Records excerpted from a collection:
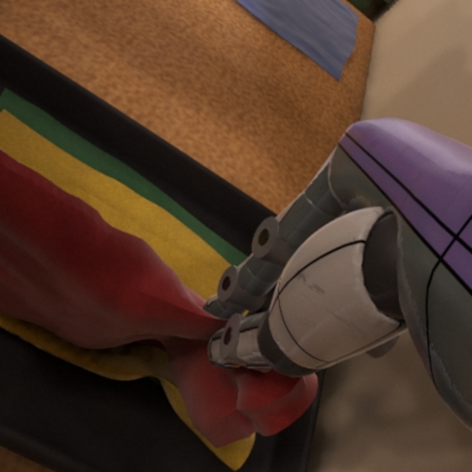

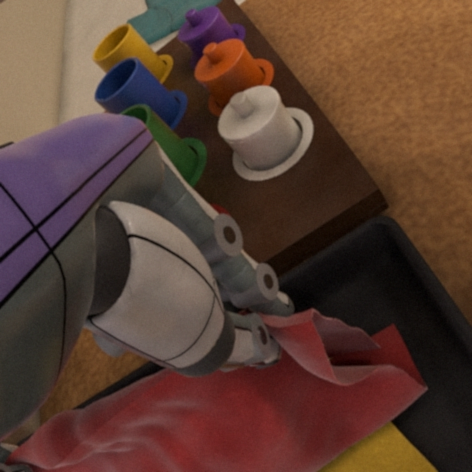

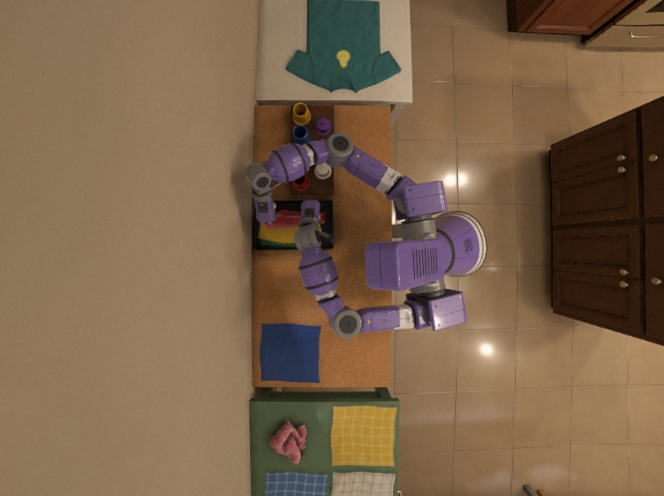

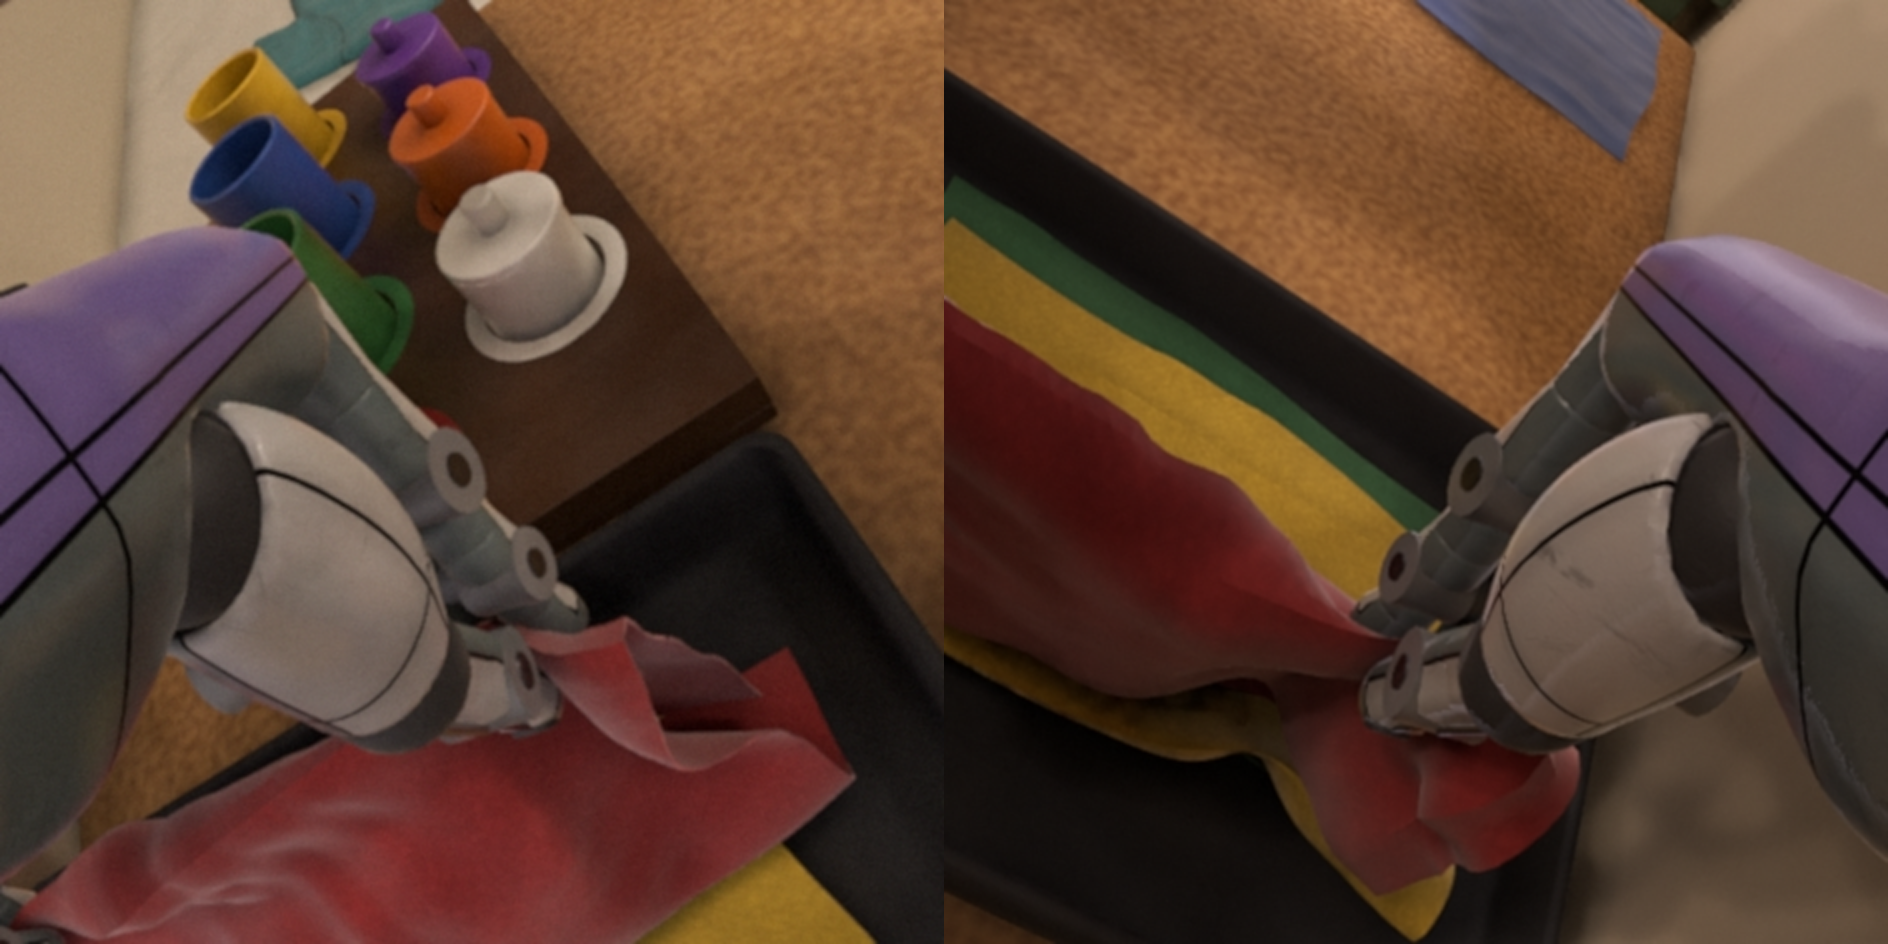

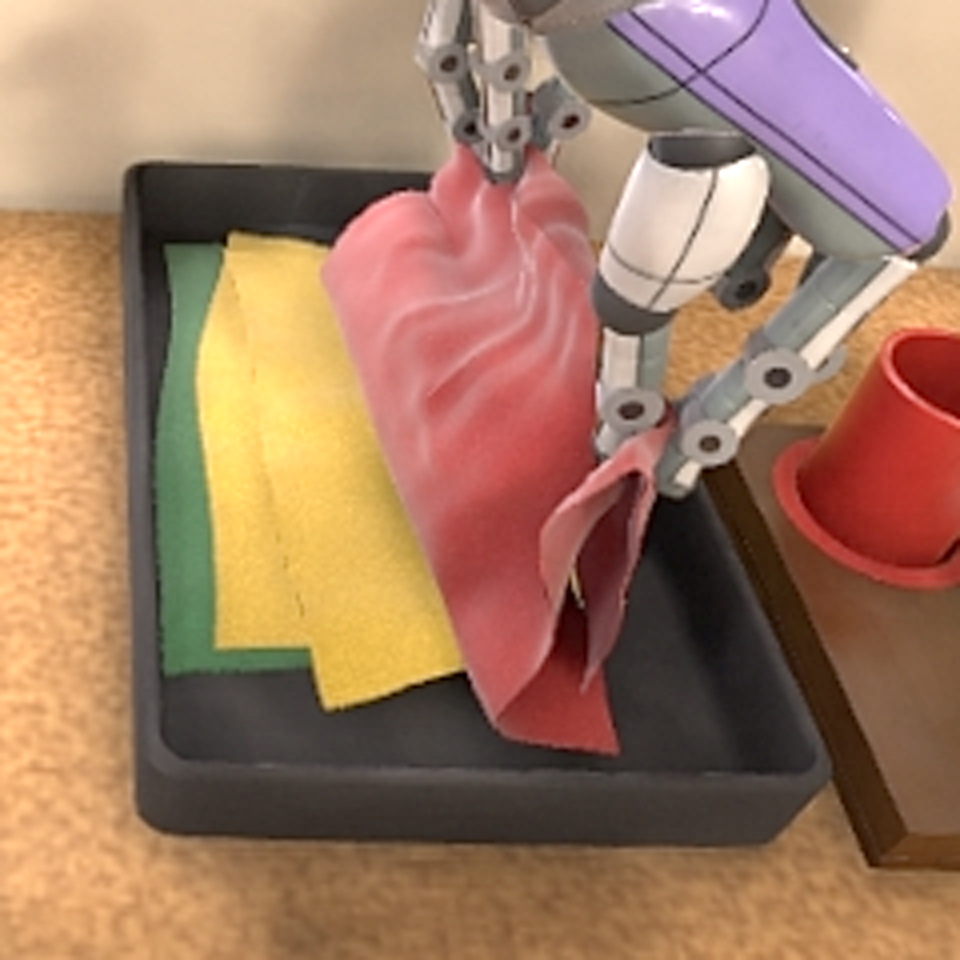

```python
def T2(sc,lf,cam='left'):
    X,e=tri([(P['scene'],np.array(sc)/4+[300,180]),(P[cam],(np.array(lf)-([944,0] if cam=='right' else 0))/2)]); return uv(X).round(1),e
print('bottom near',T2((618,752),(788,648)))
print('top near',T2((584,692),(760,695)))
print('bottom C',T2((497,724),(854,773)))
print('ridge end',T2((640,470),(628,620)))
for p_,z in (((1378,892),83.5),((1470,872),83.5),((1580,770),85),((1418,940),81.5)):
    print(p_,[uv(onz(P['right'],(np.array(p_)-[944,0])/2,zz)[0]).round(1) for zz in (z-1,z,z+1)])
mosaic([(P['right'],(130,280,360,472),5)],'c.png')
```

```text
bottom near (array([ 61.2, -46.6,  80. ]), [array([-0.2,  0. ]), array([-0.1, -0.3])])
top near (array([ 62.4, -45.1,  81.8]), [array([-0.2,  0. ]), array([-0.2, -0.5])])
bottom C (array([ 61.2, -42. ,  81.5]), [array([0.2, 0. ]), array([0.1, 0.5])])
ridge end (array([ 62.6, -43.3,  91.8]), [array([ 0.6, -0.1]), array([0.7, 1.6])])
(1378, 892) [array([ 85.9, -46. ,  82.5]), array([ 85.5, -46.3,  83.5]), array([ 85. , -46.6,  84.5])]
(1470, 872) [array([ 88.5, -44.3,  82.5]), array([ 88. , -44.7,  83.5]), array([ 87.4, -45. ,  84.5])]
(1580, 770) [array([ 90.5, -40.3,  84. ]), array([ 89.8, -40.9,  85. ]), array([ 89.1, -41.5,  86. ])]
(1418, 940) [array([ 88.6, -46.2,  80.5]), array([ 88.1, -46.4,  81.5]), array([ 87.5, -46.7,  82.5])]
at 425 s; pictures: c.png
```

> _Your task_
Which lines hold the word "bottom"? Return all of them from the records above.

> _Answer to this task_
print('bottom near',T2((618,752),(788,648)))
print('bottom C',T2((497,724),(854,773)))
bottom near (array([ 61.2, -46.6,  80. ]), [array([-0.2,  0. ]), array([-0.1, -0.3])])
bottom C (array([ 61.2, -42. ,  81.5]), [array([0.2, 0. ]), array([0.1, 0.5])])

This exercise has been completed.